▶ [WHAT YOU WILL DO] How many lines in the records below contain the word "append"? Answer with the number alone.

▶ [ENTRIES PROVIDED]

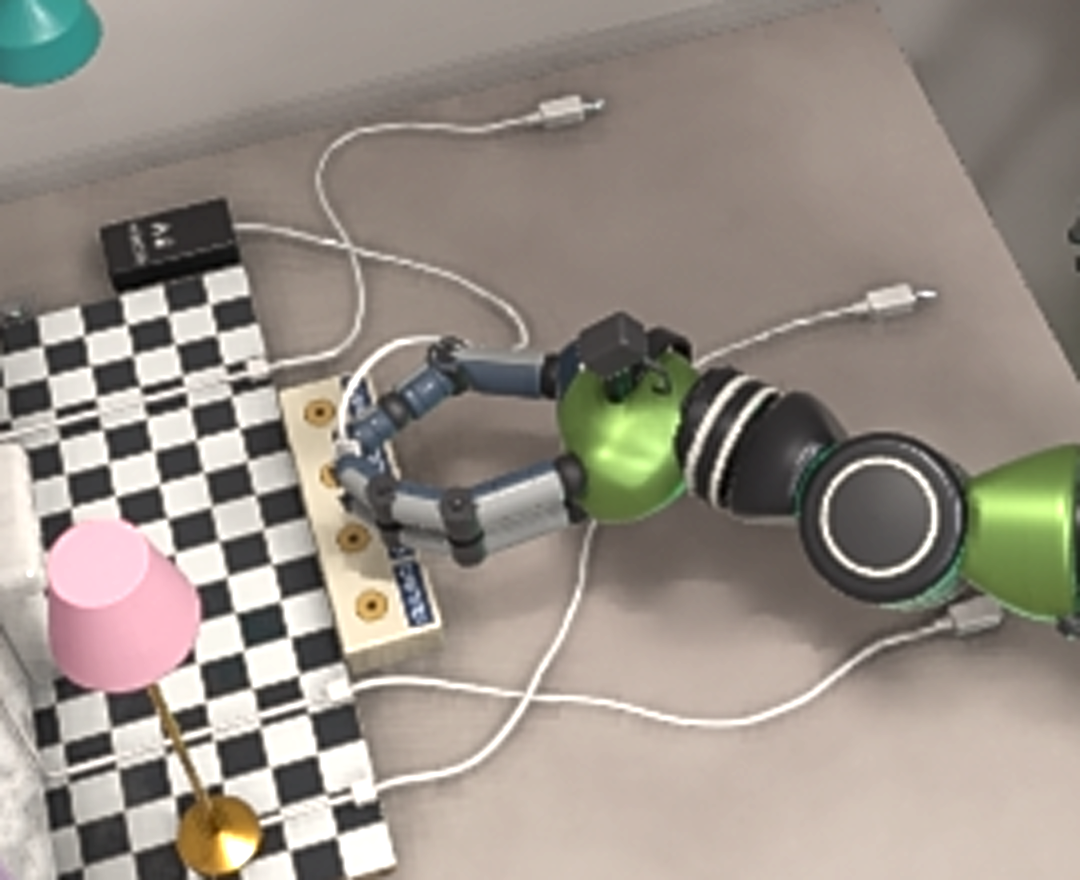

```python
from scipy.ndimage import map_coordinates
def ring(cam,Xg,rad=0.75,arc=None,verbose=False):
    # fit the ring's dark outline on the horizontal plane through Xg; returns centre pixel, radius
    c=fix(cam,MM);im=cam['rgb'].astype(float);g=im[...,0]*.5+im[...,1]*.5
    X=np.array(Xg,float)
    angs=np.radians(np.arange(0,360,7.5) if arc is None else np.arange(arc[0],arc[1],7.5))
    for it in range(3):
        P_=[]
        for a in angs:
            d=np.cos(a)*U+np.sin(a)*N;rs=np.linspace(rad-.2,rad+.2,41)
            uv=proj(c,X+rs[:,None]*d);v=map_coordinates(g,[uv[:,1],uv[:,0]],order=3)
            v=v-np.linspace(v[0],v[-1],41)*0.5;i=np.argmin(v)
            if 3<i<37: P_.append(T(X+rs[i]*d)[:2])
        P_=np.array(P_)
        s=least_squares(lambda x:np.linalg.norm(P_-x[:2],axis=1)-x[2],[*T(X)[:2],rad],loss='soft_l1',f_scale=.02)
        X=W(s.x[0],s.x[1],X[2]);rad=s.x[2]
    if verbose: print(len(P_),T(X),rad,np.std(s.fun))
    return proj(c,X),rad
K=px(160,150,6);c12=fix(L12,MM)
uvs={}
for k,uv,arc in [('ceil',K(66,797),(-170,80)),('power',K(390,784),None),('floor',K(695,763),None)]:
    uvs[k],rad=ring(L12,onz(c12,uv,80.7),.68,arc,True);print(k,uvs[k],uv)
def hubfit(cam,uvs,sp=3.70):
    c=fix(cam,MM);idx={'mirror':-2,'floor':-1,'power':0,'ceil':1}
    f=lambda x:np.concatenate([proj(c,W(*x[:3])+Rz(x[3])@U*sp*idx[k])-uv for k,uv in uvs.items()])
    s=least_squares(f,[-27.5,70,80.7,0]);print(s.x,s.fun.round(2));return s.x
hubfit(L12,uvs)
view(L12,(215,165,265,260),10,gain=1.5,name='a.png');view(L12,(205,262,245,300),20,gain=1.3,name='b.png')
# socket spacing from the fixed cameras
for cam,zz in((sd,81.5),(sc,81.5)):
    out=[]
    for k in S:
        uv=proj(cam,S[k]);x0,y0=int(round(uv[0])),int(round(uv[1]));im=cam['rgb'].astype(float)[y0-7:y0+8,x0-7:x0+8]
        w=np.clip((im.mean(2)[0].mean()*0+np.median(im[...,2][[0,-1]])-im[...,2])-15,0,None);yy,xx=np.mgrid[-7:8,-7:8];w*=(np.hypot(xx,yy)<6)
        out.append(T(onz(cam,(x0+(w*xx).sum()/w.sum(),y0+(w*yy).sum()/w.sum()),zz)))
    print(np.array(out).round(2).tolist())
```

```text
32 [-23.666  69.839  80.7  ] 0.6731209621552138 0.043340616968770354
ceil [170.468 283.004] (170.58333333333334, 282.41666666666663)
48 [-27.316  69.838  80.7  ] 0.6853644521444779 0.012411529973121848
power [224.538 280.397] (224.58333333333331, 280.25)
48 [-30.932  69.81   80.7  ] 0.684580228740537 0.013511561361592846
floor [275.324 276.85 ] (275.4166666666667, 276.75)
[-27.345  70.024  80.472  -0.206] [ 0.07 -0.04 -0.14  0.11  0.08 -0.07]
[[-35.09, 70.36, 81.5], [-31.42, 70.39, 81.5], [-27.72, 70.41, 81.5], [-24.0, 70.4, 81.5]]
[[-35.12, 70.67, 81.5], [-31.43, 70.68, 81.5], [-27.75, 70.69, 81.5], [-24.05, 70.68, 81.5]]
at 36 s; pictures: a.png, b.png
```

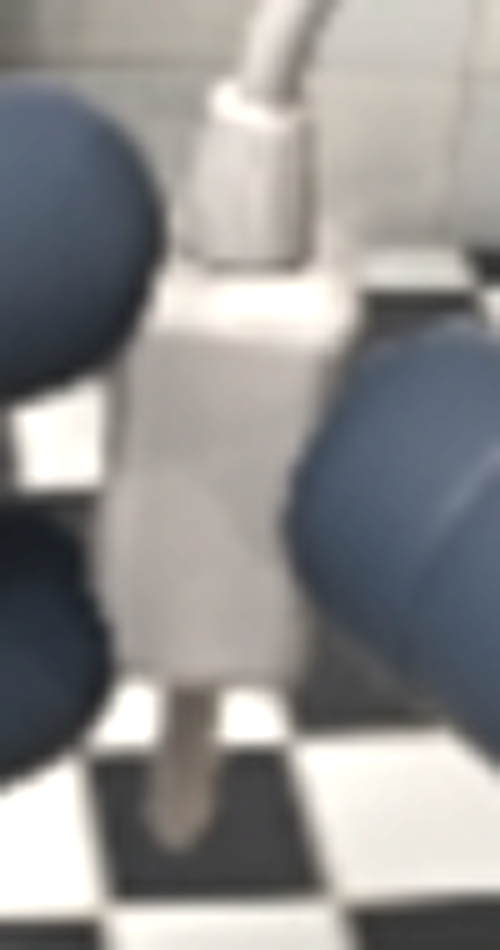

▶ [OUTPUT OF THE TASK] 2